Obama’s team imbalanced, experts say

Domestic lineup showing fewer weaknesses than foreign policy picks

With most of his new government team assembled and awaiting confirmation, President-elect Obama is fielding a strong lineup on the domestic front, but may be showing a weaker flank on foreign policy.

The potential imbalance underscores the new administration’s top priorities for solving the nation’s economic woes and tackling domestic issues like health care. For those jobs, Obama tapped experts with deep experience in their fields — notably Timothy Geithner for Treasury secretary and Tom Daschle to head Health and Human Services.

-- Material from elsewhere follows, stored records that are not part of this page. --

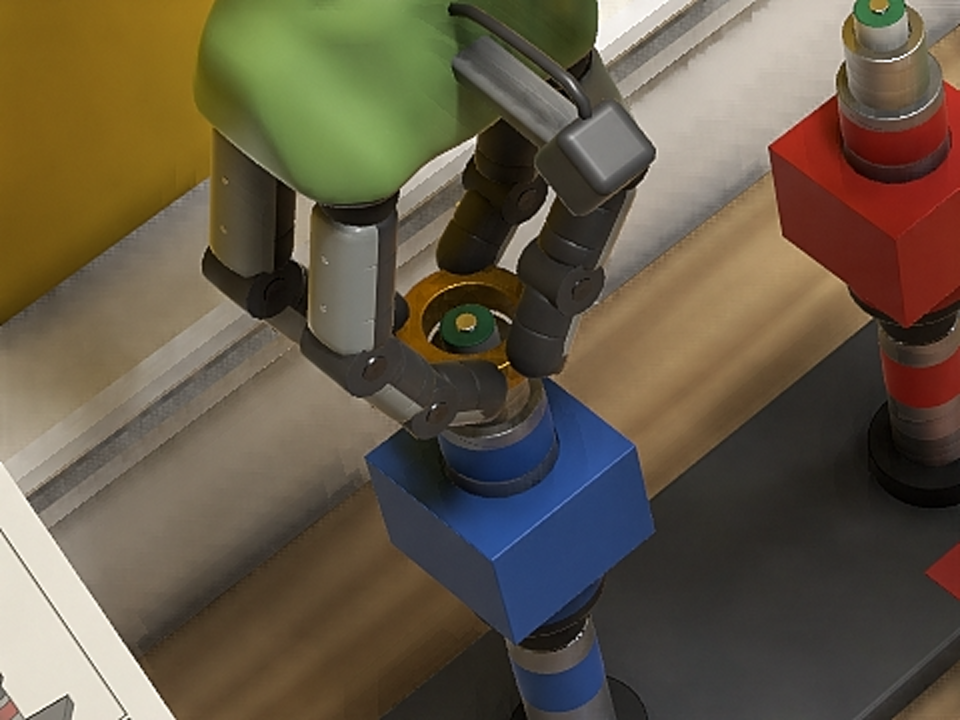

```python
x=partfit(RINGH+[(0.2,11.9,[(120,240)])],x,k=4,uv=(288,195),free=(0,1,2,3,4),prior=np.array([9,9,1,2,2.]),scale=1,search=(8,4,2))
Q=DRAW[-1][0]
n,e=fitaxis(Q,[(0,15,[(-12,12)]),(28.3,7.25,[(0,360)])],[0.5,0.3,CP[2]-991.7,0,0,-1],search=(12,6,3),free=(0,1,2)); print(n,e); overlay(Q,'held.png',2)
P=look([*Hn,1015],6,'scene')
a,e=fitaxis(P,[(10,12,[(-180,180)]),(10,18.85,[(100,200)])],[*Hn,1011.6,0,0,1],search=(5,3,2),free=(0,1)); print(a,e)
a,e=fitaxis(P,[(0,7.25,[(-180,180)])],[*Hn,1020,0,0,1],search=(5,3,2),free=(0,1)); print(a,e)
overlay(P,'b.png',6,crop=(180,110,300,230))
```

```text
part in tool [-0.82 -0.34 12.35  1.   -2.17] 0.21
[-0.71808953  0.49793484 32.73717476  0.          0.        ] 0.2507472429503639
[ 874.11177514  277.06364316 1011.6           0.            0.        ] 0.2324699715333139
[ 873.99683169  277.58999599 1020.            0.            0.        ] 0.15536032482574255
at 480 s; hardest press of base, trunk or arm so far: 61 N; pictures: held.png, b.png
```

But high-profile nominees such as Hillary Clinton at State and Leon Panetta at the CIA are more problematic for Obama. Both have strong records, but not in the fields they were tapped to manage.

“I am much more encouraged by his domestic team than by what he’s doing internationally,” said Tim Lomperis, a former military intelligence officer who teaches political science at Saint Louis University. “I don’t think it’s a happy prescription.”

Clinton on Tuesday is expected to receive a warm welcome at her confirmation hearings in the Senate, on her way to easy approval as secretary of state.

During the campaign, Clinton criticized Obama’s lack of foreign policy credentials. But her experience in foreign policy has largely been limited to trips made as first lady. And during the campaign she made a memorable gaffe by exaggerating her experience in crisis zones with a widely derided claim to have come under sniper fire in Bosnia.

Her name and profile make Clinton an instant celebrity on the world stage, but with the Middle East an immediate, pressing concern along with still-simmering India and Pakistan, Afghanistan and other hot spots, she can’t afford missteps.

“There are high hopes for her, but who knows?” said Susan MacManus, a political scientist at the University of South Florida.

“I think the biggest question mark is that for a lot of these people, this is their first trip up on stage at this level.”

As part of his prescription for change, Obama promised a reversal on some of the less-popular policies of the Bush administration, including the war in Iraq, the detention facility at Guantanamo Bay, interrogation techniques, rendition and more.

To that end, the choice of Panetta dovetails with a broader Obama theme of diminishing the influence and policymaking at the CIA. But the widely respected Panetta’s lack of spy credentials appeared to many to be a stumble in the otherwise smooth transition.

Announcing the nomination on Friday, Obama defended Panetta’s broad experience in Congress and as chief of staff for President Clinton, saying Panetta “handled intelligence daily at the very highest levels.”

“Let me be clear. In Leon Panetta, the agency will have a director who has my complete trust and substantial clout,” Obama said. “He knows how to focus resources where they are needed.”

Cal Jillson, a political scientist at Southern Methodist University, said Clinton, Panetta and James Jones, a retired Marine general named to be national security adviser, all represent great potential — but also potential vulnerability — on Obama’s new team.

“I take all of them to have significant upside, but none have the depth of experience that guarantees from the starting gun that they are ready to go,” Jillson said.